Ziel: der „gelebte Binnenmarkt“
 
Wohlstand und Arbeitsplätze entstehen nicht von allein. Heute geht es in Europa mehr denn je um einen „gelebten Binnenmarkt“. Für jedes Unternehmen sollte es selbstverständlich werden, bei der Suche nach Partnern über Grenzen hinwegzugehen und ganz Europa als Heimatmarkt zu begreifen. Eine weitere Öffnung der Märkte macht die Vorteile der EU für Unternehmen und Bürger unmittelbar spürbar. Beispielhaft steht aktuell in Zeiten erhöhter Jugendarbeitslosigkeit die wachsende Mobilität in Europa für die Vorzüge des Binnenmarktes.
Doch auch weniger ist manchmal mehr. Dort, wo nationale Regelungen sinnvoll sind und gut funktionieren, sind detaillierte europäische Regulierungen häufig fehl am Platz. Deshalb sollte sich die EU auf die großen Ziele wie die Vollendung des gemeinsamen Binnenmarktes konzentrieren.
 
Einigungswerk EU nicht in Frage stellen
 
Anti-EU-Populismus stellt das große Einigungswerk Europa in Frage und behindert dringend notwendige Reformen zur Stärkung der europäischen Wettbewerbspolitik im globalen Kontext. Damit werden Errungenschaften wie die Sicherung von Arbeits­plätzen und der Wohlstand in Europa wiederum aufs Spiel gesetzt.

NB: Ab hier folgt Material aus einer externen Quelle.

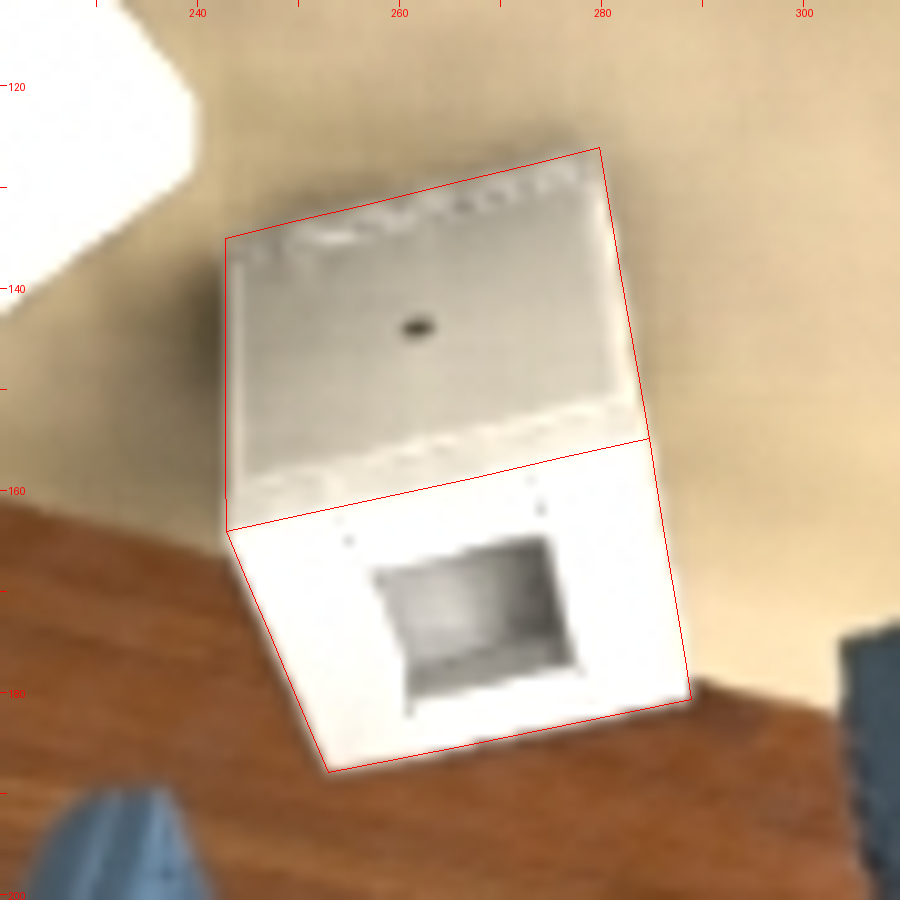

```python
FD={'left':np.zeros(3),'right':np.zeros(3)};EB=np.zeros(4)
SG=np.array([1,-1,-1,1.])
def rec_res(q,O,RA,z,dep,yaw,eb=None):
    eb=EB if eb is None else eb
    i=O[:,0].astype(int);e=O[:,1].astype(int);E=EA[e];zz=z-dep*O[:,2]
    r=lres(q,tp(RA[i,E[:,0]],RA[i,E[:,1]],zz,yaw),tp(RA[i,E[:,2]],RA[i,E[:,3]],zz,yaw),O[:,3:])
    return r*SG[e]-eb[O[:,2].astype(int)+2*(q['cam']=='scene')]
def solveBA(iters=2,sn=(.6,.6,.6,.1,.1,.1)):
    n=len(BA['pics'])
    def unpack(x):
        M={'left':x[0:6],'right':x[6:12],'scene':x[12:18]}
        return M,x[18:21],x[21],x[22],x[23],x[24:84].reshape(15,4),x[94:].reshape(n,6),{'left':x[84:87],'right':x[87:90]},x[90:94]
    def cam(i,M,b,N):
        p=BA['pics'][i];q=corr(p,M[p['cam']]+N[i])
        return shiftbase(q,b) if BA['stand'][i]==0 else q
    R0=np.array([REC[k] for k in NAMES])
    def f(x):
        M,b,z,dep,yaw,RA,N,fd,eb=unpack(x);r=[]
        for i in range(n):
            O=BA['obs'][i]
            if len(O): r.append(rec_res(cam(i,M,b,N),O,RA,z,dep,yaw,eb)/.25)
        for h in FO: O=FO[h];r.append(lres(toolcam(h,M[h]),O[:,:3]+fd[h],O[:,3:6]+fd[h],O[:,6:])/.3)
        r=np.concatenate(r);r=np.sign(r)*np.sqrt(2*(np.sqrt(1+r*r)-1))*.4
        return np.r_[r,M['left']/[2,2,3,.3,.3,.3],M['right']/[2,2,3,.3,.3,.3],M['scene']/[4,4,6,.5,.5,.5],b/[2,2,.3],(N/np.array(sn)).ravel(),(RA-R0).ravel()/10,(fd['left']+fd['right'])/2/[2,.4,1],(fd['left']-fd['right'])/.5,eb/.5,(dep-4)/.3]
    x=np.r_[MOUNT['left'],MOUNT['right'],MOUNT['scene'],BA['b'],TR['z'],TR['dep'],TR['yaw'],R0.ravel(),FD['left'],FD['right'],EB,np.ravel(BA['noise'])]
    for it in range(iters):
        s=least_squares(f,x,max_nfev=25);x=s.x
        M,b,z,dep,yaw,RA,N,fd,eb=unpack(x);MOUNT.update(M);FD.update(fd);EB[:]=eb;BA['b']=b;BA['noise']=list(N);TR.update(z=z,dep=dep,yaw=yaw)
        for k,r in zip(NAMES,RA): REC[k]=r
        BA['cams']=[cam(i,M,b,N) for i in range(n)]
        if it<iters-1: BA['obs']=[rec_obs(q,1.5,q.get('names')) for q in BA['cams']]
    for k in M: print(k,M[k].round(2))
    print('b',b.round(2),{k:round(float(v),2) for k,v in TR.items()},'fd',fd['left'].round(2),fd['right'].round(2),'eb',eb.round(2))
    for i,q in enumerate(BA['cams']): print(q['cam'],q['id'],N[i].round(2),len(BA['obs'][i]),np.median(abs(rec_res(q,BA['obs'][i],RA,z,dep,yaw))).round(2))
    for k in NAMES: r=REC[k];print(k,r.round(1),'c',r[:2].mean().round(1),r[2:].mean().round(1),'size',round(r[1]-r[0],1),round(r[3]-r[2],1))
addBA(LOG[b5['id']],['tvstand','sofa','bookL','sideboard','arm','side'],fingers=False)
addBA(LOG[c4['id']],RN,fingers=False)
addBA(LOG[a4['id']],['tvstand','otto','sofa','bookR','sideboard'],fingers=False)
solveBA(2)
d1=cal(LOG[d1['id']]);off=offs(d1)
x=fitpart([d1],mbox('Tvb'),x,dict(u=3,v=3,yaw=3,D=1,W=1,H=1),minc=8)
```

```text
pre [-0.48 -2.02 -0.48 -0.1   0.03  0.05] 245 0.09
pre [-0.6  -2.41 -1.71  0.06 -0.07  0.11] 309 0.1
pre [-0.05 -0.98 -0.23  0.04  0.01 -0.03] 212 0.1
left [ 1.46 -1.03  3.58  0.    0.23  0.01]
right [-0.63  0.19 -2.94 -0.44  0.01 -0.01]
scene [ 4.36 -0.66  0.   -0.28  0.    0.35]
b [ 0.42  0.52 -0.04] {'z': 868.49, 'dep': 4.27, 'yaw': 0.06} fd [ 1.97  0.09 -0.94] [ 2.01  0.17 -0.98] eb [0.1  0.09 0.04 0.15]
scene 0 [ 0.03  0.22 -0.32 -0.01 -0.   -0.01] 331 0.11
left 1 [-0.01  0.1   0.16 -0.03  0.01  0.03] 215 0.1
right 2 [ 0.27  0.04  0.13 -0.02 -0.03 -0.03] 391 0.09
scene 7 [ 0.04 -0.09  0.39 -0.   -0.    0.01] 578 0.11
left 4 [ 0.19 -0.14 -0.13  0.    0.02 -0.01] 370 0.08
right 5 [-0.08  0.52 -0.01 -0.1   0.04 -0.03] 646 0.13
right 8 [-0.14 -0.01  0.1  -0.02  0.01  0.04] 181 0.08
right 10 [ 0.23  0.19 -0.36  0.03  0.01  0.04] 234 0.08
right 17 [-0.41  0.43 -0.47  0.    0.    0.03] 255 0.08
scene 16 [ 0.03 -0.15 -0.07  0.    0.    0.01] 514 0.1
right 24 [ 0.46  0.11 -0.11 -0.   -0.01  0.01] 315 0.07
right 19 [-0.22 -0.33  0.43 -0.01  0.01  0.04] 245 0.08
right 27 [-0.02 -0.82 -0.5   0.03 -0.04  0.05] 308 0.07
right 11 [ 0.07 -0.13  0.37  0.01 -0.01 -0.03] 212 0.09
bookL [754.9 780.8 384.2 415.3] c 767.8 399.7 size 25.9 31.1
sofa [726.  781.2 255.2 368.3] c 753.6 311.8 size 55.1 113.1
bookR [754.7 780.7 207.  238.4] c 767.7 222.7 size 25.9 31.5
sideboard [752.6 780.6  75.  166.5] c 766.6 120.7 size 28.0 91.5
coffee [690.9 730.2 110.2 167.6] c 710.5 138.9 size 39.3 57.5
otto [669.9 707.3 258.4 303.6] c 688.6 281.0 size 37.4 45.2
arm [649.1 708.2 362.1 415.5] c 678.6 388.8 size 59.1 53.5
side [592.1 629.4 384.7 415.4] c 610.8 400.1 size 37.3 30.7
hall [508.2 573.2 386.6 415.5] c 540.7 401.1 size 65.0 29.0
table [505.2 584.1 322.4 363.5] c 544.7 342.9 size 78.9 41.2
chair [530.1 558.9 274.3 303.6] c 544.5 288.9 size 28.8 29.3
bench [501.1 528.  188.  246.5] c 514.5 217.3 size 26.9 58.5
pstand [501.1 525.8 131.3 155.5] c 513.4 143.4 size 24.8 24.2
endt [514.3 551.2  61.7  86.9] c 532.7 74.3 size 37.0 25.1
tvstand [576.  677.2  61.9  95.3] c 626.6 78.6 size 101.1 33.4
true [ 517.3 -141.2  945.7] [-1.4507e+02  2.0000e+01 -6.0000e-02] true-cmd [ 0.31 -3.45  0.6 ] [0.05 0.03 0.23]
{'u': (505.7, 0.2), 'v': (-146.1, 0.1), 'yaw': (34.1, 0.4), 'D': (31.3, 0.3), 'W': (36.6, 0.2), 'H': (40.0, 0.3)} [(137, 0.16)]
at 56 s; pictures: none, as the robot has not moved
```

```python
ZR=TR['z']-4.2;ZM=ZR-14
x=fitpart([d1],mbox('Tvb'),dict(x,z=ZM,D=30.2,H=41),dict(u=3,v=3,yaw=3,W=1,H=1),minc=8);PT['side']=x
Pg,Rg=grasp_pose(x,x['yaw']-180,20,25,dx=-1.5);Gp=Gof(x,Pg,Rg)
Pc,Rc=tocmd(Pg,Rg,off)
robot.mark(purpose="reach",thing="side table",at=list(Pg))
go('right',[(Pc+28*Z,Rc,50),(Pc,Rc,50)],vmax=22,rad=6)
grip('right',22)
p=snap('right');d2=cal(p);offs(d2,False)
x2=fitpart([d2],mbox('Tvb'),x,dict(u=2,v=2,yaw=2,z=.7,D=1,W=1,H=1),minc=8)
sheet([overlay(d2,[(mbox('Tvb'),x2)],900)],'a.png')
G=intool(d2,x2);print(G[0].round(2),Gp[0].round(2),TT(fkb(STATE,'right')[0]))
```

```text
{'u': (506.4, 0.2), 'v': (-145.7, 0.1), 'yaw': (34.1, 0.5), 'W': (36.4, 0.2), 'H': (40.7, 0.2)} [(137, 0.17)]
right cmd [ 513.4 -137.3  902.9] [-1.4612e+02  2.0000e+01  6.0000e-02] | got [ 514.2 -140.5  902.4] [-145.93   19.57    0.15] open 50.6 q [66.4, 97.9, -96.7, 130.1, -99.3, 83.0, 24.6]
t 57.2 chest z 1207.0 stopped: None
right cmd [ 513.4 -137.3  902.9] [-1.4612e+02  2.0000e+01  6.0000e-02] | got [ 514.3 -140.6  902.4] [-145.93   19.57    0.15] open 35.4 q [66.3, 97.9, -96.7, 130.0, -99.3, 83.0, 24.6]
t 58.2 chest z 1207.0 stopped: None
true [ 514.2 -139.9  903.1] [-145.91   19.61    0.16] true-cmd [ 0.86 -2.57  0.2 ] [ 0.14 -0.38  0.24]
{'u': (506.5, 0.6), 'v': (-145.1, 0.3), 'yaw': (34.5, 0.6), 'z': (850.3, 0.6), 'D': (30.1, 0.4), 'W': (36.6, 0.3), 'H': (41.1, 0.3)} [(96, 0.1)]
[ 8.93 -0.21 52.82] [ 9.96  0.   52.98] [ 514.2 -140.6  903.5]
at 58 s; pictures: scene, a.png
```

Bislang haben die großen europäischen Parteien klare Mehrheiten im Europäischen Parlament. Der Anteil derjenigen Abgeordneten, die das Zusammenwachsen Europas kritisch sehen, ist mit ca. acht Prozent eher gering. Wahlforscher erwarten aber, dass letztere bei der Wahl im Mai erheblich mehr Zulauf gewinnen werden. Aufgrund der Unterschiedlichkeit in den nationalen Wahlsystemen weiß derzeit noch niemand, wie sehr die absehbar geringe Wahlbeteiligung den großen Parteien schadet und den EU-Skeptikern Tür und Tor öffnet. Vor fünf Jahren betrug die Wahlbeteiligung insgesamt 43 Prozent, Deutschland lag genau im Schnitt. Eine weitere Unwägbarkeit kommt hierzulande hinzu: Erst im Februar 2014 hatte das Bundesverfassungsgericht entschieden, die Drei-Prozent-Hürde zu den Europawahlen zu kippen, weil die Sperrklausel gegen die Grundsätze der Wahlrechtsgleichheit und der Chancengleichheit der Parteien verstoße. Die Aufhebung dieser Sperre lässt eine stärkere Zersplitterung des Europäischen Parlaments befürchten.
 
Europas Chancen nutzen
 
Die Erfahrungen der Vergangenheit und die aktuellen Herausforderungen zeigen, dass die vorgenannten großen Ziele Europas den Kurs der EU für eine erfolgreiche Zukunft klar bestimmen müssen. So kann Europa zu einem Gewinn für uns alle werden. Denn wir brauchen Europa — mehr denn je!
 
Das Europäische Parlament
 
Mehr Macht — mehr Verantwortung: In Brüssel haben sich die Spielregeln durch das Inkraft­treten des Vertrages von Lissabon im Jahr 2009 geändert. Das Europäische Parlament nimmt jetzt mehr Einfluss sowohl auf die politische Richtung Europas als auch auf den Alltag der Bürger. Es hat sich seit 1958 von einer beratenden Versammlung mit wenigen Rechten zu einem echten Parlament entwickelt. Insgesamt 40 zusätzliche Politikbereiche fallen nun unter das so genannte „ordentliche Gesetzgebungsverfahren“, bei dem das Parlament gleiche Rechte hat wie der Minis­terrat. Zu den neu hinzugekommenen Bereichen gehören z.B. Einwanderung, Justiz und Inneres, Gesundheit, Landwirtschaft, Energie und Strukturfonds. Deutschland stellt bei der bevorstehenden Wahl 96 von 751 EU-Abgeordneten.